Author: Ankit Shrivastava
by Ankit Shrivastava
Posted: Jan 09, 2020

Having funds in business is always necessary, whether it is self-funded or provided by another person or entity. It may be required at the time of establishment, expansion, renovation or simply for carrying out operations. In the absence of funds in the business, businessmen opt for loans.

Business loans are offered to businesses in their nascent stage as well as for businesses which have been already established for some years. Loans allow businesses to fund their operations and compete with their competitors. But, where do businesses get these loans from?

There are different types of business loan providers in India which lend loans to businesses. Here is a description of such lenders:

1. Friends and Family

Family run businesses are typically traditional in nature. Friends and family might provide financial support from time to time. Research says that most businesses start up with funds sourced by the entrepreneur or from friends and family. Most start-ups turn to their friends and family, long before contemplating a loan.

Thus, friends and family do form an integral part of business funding, at least in their nascent stages. In return, those providing funds are either offered equity in the company or are paid interest for the funds provided.

2. Banks

The next most popular source of funds is banks. Most private and public sector banks offer attractive commercial loans to businesses of all types.

These loans can either be short-term or long-term in nature. While long term loans can even be for a period of 20 years, short term loans range in between 6 months to 3 years. Short term business loans in India are usually small ticket loans and can be unsecured or collateral free. However, banks might require extensive business loan documents, depending on the nature of the business and type of loan request.

3. Government

The Government offers a variety of loan schemes. Several measures have been taken to make credit more easily accessible to Micro, Small and Medium Enterprises (MSMEs). This includes lowering interest rates to encourage MSMEs to avail loans. Even social welfare loans and grants are available from the Government at very competitive rates. These initiatives taken by the Government are aimed at developing the Indian economy by enhancing MSME production and boosting the industrial growth of the country.
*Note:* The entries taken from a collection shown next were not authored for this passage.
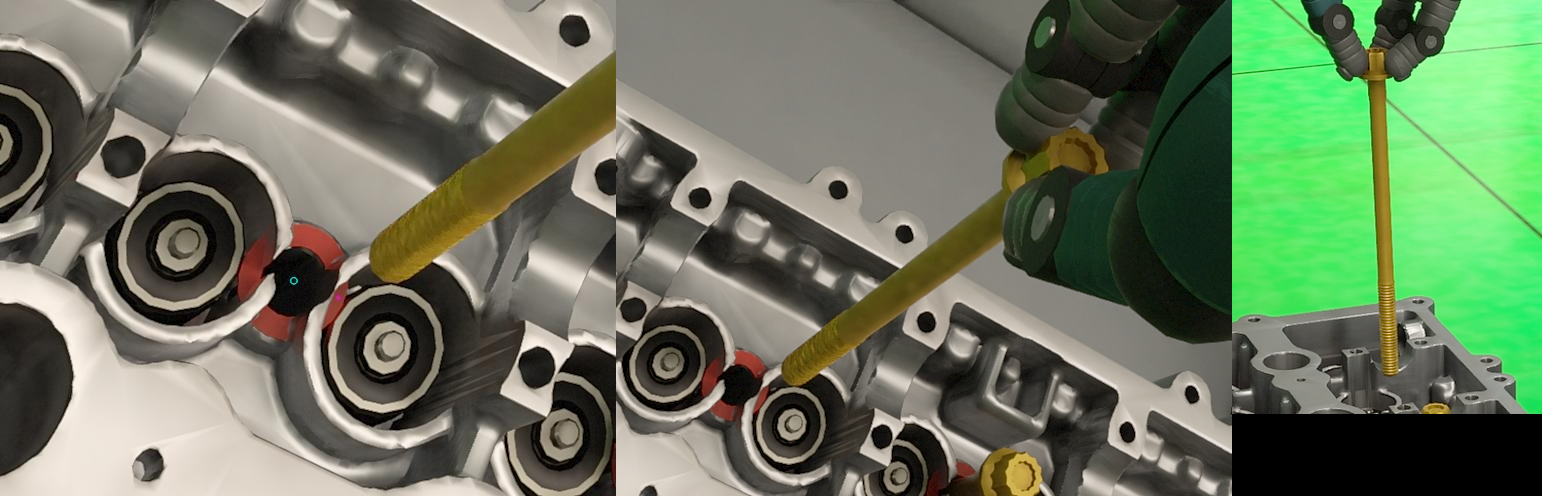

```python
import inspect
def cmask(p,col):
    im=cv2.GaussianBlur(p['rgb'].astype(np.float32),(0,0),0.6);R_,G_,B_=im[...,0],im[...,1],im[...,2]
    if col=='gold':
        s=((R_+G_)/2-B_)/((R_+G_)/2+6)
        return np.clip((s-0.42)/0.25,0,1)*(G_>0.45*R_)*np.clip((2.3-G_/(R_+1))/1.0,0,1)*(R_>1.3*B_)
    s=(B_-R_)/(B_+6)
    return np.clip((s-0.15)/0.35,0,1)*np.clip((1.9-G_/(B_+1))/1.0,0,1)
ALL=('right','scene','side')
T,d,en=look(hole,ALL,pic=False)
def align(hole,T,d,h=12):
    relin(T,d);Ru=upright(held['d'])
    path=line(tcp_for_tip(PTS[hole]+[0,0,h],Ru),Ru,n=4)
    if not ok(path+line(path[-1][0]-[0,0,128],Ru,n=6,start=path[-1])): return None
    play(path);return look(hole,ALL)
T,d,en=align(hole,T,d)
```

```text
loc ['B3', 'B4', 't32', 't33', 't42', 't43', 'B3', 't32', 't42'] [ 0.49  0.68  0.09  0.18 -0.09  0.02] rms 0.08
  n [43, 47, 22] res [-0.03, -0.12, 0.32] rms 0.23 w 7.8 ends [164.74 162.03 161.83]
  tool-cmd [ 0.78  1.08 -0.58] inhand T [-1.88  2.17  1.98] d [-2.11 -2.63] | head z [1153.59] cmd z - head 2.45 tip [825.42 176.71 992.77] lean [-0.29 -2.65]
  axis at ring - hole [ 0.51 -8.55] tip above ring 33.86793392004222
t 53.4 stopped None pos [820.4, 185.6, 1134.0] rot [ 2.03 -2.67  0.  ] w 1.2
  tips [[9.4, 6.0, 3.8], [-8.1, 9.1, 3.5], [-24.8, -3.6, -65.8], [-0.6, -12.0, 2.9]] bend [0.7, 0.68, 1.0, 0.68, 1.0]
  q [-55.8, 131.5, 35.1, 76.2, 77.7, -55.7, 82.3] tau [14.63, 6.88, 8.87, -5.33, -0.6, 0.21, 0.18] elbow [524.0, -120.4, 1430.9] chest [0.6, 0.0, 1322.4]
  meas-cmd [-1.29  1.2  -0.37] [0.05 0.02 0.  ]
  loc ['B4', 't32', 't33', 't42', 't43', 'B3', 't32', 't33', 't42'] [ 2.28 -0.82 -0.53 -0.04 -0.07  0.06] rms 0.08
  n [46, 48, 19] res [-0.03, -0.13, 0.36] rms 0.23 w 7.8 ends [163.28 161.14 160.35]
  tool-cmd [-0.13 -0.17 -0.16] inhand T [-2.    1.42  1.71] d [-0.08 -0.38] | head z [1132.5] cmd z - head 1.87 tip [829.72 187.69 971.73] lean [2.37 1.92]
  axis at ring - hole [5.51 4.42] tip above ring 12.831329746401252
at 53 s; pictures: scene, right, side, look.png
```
For example, the Government’s latest business financing scheme called MUDRA (Pradhan Mantri Micro Units Development and Refinance Agency Limited), is a scheme to help Small and Medium Enterprises (SMEs) by providing them with loans to establish and start their business. There are other schemes as well, both at the State Government level and at the Central Government level. Their ulterior motive is to boost the MSME segment as a whole.

4. Non-Banking Financial Corporations

Similar to banks, NBFCs also offer a variety of long-term and short term loans. In fact, they may offer additional benefits, better service and even cheaper rates than what the banks can offer. This makes NBFCs quite popular. Their lending services are often accompanied with advisory services as well.
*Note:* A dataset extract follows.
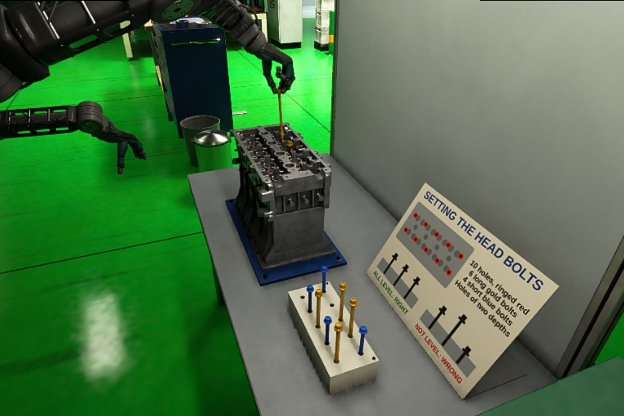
Even their documentation requirements are lower and less stringent than that of banks. Thus, many businesses opt for a sme finance from NBFCs.

5. Angel Investors

They simply are individuals, who fund certain businesses if they are convinced with the business idea. It means, if you were to get angel funding into your business, the investor would be prepared to invest a large sum of money to mobilise the startup, if they believe that the startup has potential to make it big.

Angel investors can either be an individual or a group of individuals established as a company or an agency. New businesses can approach such angel investors to invest in their ideas and fund their start-ups. In return, the businesses promise a part of their ownership to the angel investors and sometimes also offer them to be a part of the management team.

The benefit of borrowing from angel investors is not only funding, but the advisory function that these investors offer. Since these investors have invested in your business, they would leave no stone unturned to make your business a successful venture. Since, angel investors invest in an idea and they believe in the potential of the business, they also could mentor you and help you become successful.

6. Venture Capitalists

A similar concept along the lines of angel investors is Venture Capitalists or VCs. VCs are also individuals or agencies, who provide funding to start-ups in order to establish themselves but they are usually of a much higher ticket size. VCs provide funds and help you run the business to its optimal potential. They also help by mentoring the businessmen and sharing advise on business matters. VCs get on-board with a profit sharing ratio as well as an exit plan in 3-5 years’ time.

Thus, they often exit the businesses once it stabilises or it launches an IPO and goes public by offering its shares for subscription.

7. Business Incubators and Business Accelerators

Business incubators and accelerators are again a comparatively newer concept in the business funding space. Apart from providing funding to start-ups, they also provide the required knowledge, mentoring and network to help businesses expand and grow. They work as a catalyst to the business and help in its exponential growth.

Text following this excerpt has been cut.